TEMPO.CO, Jakarta - Country Director for Bank Pembangunan Asia (ADB) Indonesia, Winfrid Wicklein, memperkirakan penyebaran virus Corona (Covid-19) tidak akan memberikan dampak yang sangat signifikan terhadap perekonomian Indonesia.
Pasalnya, pemerintah Indonesia dinilai memiliki kemampuan manajemen fiskal yang sudah kuat. Selain itu, tersedia ruang pelonggaran kebijakan yang cukup bagi pemerintah Indonesia.
"Beberapa negara sudah tidak dapat melakukan pelonggaran lagi dimana suku bunganya mungkin sudah minus. Jadi Indonesia masih ada ruang dan ruang ini sudah dipakai oleh Bank Indonesia," kata Wicklein, Jumat, 6 Maret 2020.
Instrumen kebijakan moneter maupun fiskal yang sudah digunakan oleh pemerintah juga dinilai sudah tepat dalam mempertahankan tingkat konsumsi yang memiliki peran penting menjaga stabilitas ekonomi di saat krisis.
Sementara itu, ADB telah menyetujui anggaran sebesar US$ 2 juta atau sekitar Rp 28,5 miliar untuk membantu negara-negara Asia-Pasifik dalam melawan wabah ini. Sebelumnya pada awal Februari 2020, ADB menyediakan bantuan dengan nilai yang sama bagi penanganan di negara-negara seperti Kamboja, China, Laos, Myanmar, Thailand dan Vietnam.
Pada jangka panjang, angka ini bisa naik untuk mendukung persiapan penanganan pandemik dan membangun ketahanan. "Fasilitas yang kami siapkan umumnya berupa asistensi teknis dan pembangunan kapasitas penanganan di negara-negara yang tidak memiliki kapasitas yang cukup," kata Joseph Zveglich, Deputy Economist ADB.
Selain itu, ADB juga menyediakan pinjaman kepada sektor swasta di Wuhan, Cina sebesar US $ 18,6 juta atau sekitar Rp 265,4 miliar. Pinjaman ini terutama diperuntukkan meningkatkan suplai dan distribusi obat-obatan dan alat kesehatan.
Menteri Keuangan Sri Mulyani Indrawati sebelumnya menyebutkan Covid-19 memiliki kompleksitas risiko lebih tinggi ketimbang saat krisis global 2008. Sebab, virus itu mampu menghentikan aktivitas manusia secara masif yang pada akhirnya dapat memukul sektor riil.
Pada 2008, kata Sri Mulyani, krisis global disebabkan oleh lembaga keuangan, utamanya perbankan dan pasar modal. Sentimen kedua sektor itu yang pada akhirnya memengaruhi stabilitas.
Sementara Covid-19 memiliki profil yang berbeda karena dapat menghentikan mobilitas masyarakat. "Masyarakat tiba-tiba menjadi setengah lumpuh, lah. Seperti sekolah ditutup, pabrik ditutup, orang kerja dari rumah. Itu kan tiba-tiba kotanya, aktivitasnya menjadi paralyze (lumpuh)," katanya di kompleks Istana Kepresidenan, Jakarta, Kamis, 5 Maret 2020.
Menurunnya aktivitas masyarakat ini, menurut Sri Mulyani, akan menyebabkan produktivitas perusahaan ikut anjlok.
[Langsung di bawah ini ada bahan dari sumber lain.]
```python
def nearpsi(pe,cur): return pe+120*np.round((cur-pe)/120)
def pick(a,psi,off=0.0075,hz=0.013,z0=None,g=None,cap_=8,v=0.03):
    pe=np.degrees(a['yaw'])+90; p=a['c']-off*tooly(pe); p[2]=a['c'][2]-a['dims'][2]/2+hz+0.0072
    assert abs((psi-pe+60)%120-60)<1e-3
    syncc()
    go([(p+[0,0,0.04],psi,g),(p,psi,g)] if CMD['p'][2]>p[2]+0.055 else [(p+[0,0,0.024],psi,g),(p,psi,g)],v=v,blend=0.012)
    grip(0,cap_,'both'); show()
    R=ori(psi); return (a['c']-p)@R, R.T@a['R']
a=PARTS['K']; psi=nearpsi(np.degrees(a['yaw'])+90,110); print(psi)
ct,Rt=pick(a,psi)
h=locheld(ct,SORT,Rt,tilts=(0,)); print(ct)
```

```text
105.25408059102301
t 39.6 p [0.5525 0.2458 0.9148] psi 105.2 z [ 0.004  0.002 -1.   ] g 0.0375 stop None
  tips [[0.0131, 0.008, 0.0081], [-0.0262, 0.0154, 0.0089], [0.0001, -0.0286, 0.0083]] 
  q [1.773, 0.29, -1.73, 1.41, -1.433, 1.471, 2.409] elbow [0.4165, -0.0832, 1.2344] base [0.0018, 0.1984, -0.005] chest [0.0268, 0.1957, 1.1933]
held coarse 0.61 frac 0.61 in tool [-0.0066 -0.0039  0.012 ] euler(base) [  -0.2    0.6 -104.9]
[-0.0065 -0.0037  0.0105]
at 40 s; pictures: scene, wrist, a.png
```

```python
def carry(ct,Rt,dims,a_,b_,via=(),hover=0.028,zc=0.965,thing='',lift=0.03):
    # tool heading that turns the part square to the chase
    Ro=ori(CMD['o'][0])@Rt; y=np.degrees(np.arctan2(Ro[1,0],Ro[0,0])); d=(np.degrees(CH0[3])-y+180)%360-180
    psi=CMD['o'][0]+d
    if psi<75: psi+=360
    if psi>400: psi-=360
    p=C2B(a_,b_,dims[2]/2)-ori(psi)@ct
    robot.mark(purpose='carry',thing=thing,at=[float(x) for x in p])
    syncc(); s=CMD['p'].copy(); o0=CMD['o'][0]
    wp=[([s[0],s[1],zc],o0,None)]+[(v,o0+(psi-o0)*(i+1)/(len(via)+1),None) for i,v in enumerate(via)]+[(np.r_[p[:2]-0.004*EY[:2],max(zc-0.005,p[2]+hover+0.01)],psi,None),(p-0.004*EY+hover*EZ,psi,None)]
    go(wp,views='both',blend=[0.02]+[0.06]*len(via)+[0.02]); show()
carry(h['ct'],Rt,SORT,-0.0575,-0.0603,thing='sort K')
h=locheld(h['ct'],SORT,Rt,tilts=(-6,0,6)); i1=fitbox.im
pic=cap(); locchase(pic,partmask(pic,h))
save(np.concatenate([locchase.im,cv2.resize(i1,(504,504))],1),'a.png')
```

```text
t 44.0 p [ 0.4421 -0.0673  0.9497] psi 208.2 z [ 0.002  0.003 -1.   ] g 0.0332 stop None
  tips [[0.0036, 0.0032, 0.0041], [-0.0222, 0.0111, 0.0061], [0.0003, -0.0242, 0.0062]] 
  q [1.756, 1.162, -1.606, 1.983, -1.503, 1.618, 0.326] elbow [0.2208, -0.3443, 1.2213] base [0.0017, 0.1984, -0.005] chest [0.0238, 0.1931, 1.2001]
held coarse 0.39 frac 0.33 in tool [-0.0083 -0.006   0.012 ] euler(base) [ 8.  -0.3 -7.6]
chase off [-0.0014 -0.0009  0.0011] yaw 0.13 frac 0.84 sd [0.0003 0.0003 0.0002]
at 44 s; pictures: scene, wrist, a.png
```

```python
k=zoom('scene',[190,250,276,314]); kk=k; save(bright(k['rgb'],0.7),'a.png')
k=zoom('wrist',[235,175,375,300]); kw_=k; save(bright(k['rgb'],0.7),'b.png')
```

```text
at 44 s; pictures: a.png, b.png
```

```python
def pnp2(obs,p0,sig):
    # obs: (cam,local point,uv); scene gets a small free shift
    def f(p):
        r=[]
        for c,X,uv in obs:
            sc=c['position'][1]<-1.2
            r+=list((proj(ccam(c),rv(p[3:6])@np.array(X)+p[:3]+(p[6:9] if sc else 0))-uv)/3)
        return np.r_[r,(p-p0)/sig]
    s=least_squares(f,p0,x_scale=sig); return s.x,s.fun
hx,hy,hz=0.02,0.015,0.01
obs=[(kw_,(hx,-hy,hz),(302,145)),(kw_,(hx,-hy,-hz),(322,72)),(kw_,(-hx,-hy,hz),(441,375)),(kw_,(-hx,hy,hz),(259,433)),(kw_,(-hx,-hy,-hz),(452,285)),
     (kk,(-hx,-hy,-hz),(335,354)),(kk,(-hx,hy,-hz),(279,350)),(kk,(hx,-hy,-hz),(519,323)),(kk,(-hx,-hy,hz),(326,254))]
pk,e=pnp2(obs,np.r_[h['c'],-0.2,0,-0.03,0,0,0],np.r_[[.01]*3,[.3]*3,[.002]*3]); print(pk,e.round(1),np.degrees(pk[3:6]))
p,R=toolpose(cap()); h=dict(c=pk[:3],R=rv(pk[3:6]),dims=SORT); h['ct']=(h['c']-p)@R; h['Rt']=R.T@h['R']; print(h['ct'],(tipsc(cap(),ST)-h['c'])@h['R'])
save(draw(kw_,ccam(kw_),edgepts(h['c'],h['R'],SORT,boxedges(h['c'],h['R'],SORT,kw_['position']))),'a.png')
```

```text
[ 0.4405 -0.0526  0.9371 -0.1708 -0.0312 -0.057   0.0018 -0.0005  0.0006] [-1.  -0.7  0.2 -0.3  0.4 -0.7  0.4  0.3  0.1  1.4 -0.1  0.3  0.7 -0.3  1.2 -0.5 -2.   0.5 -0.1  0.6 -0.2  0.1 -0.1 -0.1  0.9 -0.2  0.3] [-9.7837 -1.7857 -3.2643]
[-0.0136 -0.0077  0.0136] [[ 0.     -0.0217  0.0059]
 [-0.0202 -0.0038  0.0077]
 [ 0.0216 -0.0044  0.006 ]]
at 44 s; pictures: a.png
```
Hal ini dapat berkembang menjadi pemutusan hubungan kerja sektor-sektor terdampak. "Mulai airlines, hotel, dan sekarang industri manufaktur karena disrupsi dari barang-barang supply chain."
Tak hanya itu, Sri Mulyani menyebutkan akibat meluasnya virus itu, risiko gagal bayar pun akan membayangi industri perbankan. Kredit bermasalah yang menumpuk akan membuat bank tidak dapat melakukan ekspansi pembiayaan.
Sejauh ini pemerintah telah menggelontorkan Rp 10,3 triliun guna menstimulus sektor riil untuk menghadapi dampak Covid-19 terhadap perekonomian. Anggaran itu digunakan untuk meningkatkan konsumsi masyarakat kurang sejahtera, menstimulus sektor properti, hingga menjaga roda bisnis sektor pariwisata tetap berputar.
Sebelumnya, pada 2008 lalu, pemerintah menggelontorkan Rp 73,1 triliun untuk menghadapi krisis global. Sebagian besar anggaran stimulus ini atau sebesar Rp 56,3 triliun menyasar sektor pajak dan kepabeanan dan sisanya untuk belanja negara.